This page contains current and past research activity. I currently work within the confines of the Artificial Intelligence Laboratory at the University of Michigan and has been funded by the STIET fellowship which is awarded to doctoral students interested in furthering research related to electronic transactions.
My thesis research is primarily divided into two major foci: developing tools and techniques for practical strategic reasoning (empirical game theory) and applying the developed methodology to market games.
In cases where exact analytical models of a game cannot be constructed, empirical game-theoretic models often provide a viable alternative. I address three basic problems of interest within empirical game theory. First, how should strategies be evaluated in an empirical game model? Second, how should modelers optimally select strategy profiles to simulate? Finally, what game model best predicts payoffs resulting from agent play? I describe my approach to these problems in my thesis proposal.
Internet advertising provides a substantial source of revenue for online publishers, amounting to billions of dollars annually. Sponsored search is a popular form of targeted advertising, in which query-specific advertisements are placed alongside organic search-engine results. The placement (position) of an ad for a given query, along with the cost (to the advertiser) per click (CPC), is determined through an auction process. Under cost-per-click pricing, both the publisher and advertiser bear some of the risk associated with uncertain user behavior. The use of automated auctions addresses the combinatorial problem of quoting an appropriate price (CPC) for each display slot for each distinct query. Advertisers bid for the family of keywords of interest, and competition among them determines the going CPC for each of the available slots on a query-by-query basis.
Over the history of sponsored search, a variety of ad auction mechanisms, differing on pricing and ranking rules, have been employed. For example, the CPC for a slot can be set at the price bid by the winner of that slot (called the generalized first price rule), or by the price bid by the winner of the next-best position (generalized second-price). Similarly, mechanisms may rank by the CPC bid, or adjust these bids by a quality score taking into account such factors as the likelihood the ad will be clicked. For any such mechanism, advertisers face the problem of how to generate bids over time, considering their value for exposure, the competitive environment, and many other factors. Complicating matters, the value an advertiser assigns to an ad may change dynamically, forcing advertisers to balance their current knowledge of the ad markets with a need to explore the bid, keyword, and ad design space.
Given the salience of ad auction mechanisms, a growing number of researchers have started to investigate the mechanism design problem faced by search publishers, as well as the strategic problems faced by advertisers. As part of my thesis, members of the Strategic Reasoning Group and I introduce a new ad auctions game in an attempt to facilitate such research by presenting a concrete scenario in the sponsored-search domain.
The Ad Auctions game is developed as part of the Trading Agent Competition. Agents play the role of search engine advertisers, who compete with each other on ad placement for search results. The final round of the TAC/AA tournament will be held in Pasadena in July in conjunction with IJCAI 2009. The scenario employs a standard ad auction mechanism, and a simple yet structured model of a population of search users within a simulated retail market. Developing advertiser strategies for bidding and ad selection in this domain is a challenging problem, beyond the reach of known analytical solutions. Our hope is that by tackling this problem competitively, researchers and practitioners participating in TAC/AA will produce new ideas about bidding strategy for advertising (and in general), as well as insights about sponsored-search mechanisms and ways to improve the model.
In addition to the design of the TAC/AA game, I have also been involved in another competition focusing on sponsored search.

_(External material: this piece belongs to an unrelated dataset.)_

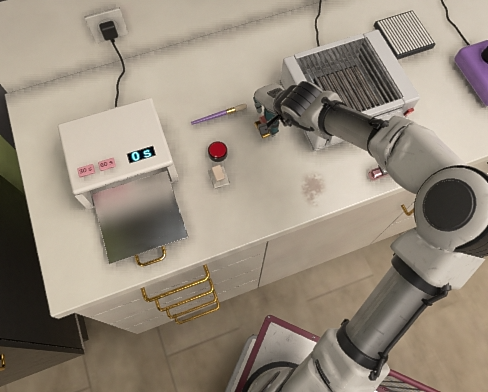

I designed and implemented an autonomous agent, BlueReason, for the 2006 Bidding Agent Competition. BlueReason placed third out of twelve teams from various universities and organizations around the world. The competition departed from the typical simulation-based frameworks found in TAC scenarios in that teams managed a campaign in a real-world market.
The management of supply chains poses a complex strategic problem faced by many of today's businesses. In response to the growing complexity, many firms engaged in various information technology services such as EDI systems and ERP services. The business processes involved in and surrounding these services are becoming increasingly automated. Analyzing the efficacy of the mixed initiative and autonomous systems regulating supply chains is becoming an increasingly important research question. The Trading Agent Competition Supply Chain Management scenario addresses many interesting aspects of such a challenging problem in a repeatable simulation environment.
The University of Michigan's Deep Maize agent which has been a perennial tournament finalist since the tournament's inception (2003) and I have participated as one of the lead developers over the course of its history. This culminated in the 2008 TAC/SCM tournament, in which Deep Maize was the champion. In addition to the main SCM scenario, two challenges have been proposed. Deep Maize has participated in the Prediction Challenged in which our team recorded a first place finish in 2007 and a second place finish in 2008.
As part of the STIET Summer Research Opportunity Program, I mentored students participating in the second annual TAC/CAT competition tournament. Undergraduates Kemal Eren, Flavio Kuperman, and Bongseog Choi extended the MANX (Michigan Agent for Negotiated eXchange) from the 2007 competition. The much improved agent placed second in the 2008 competition.